Fluttering flags, smoke, paper effigies of the wind horse, the harbinger of good fortune, falling like snow, the sound of hoofs, and the cries of horsemen, are the overpowering sights, sounds, and smells of a Laptse, a ritual that takes place several times a year in Ritoma to honour the local deities.
Buddhism spread into the Tibetan plateau from India in the 7th century, where the Bon religion thrived among many animistic cults. Buddhism gradually made its way, with temples and monasteries, establishing itself among the existing cults. Buddhist sages and lamas did not reject or oppose the existing order but gained its support by integrating the many deities that populated the hills, mountains, and rivers as protectors of the new faith.Tibetan Buddhists believe the human realm is just one of six. There are innumerable creatures that we do not see but are everywhere.

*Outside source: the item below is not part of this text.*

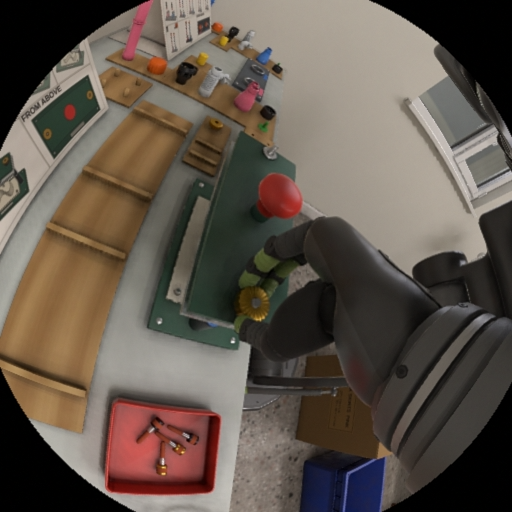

Tibetans call them land owners; like humans, they differ in their ranks and powers. They are not considered sacred but call for respect and consideration. Like humans, they can become friends or enemies, protect or harm. With our greed and numerous concerns, we humans have moved away from the earth’s pulse, but they have not. They have become the link between the nomads, who rely on the environment for their livelihood, and Mother Earth's whims.

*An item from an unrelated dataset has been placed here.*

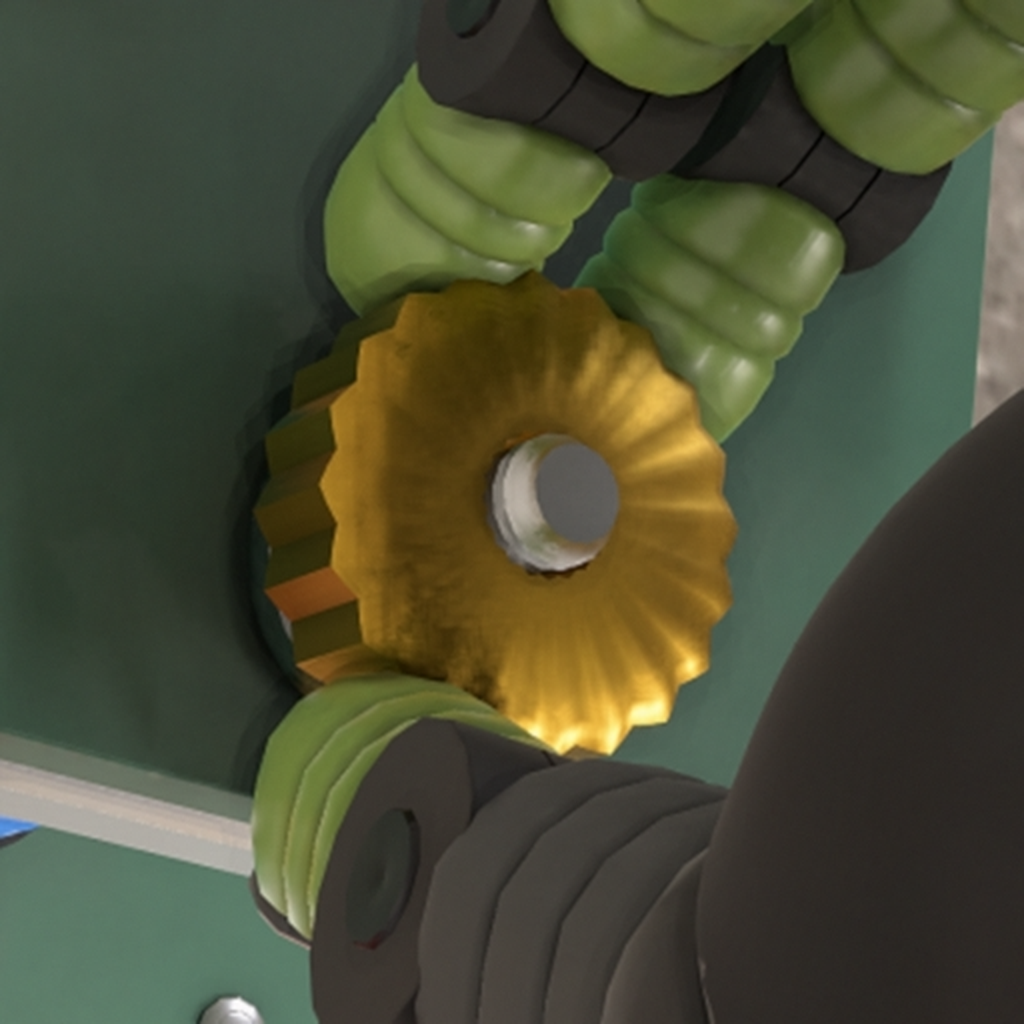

The Laptse ceremony, an integral part of pastoral life, is a way to show respect to the local masters of the hills, rivers, and lakes. In Ritoma, where the most important local deity, Amnye Tongra, occupies the highest hill, the clan members pledge allegiance and request his support and protection from drought, disease, and misfortune. They make offerings of incense, food, and even brocade, which they burn, and plant their clan arrows into a tower-like structure that dominates a hill and can be seen from miles away.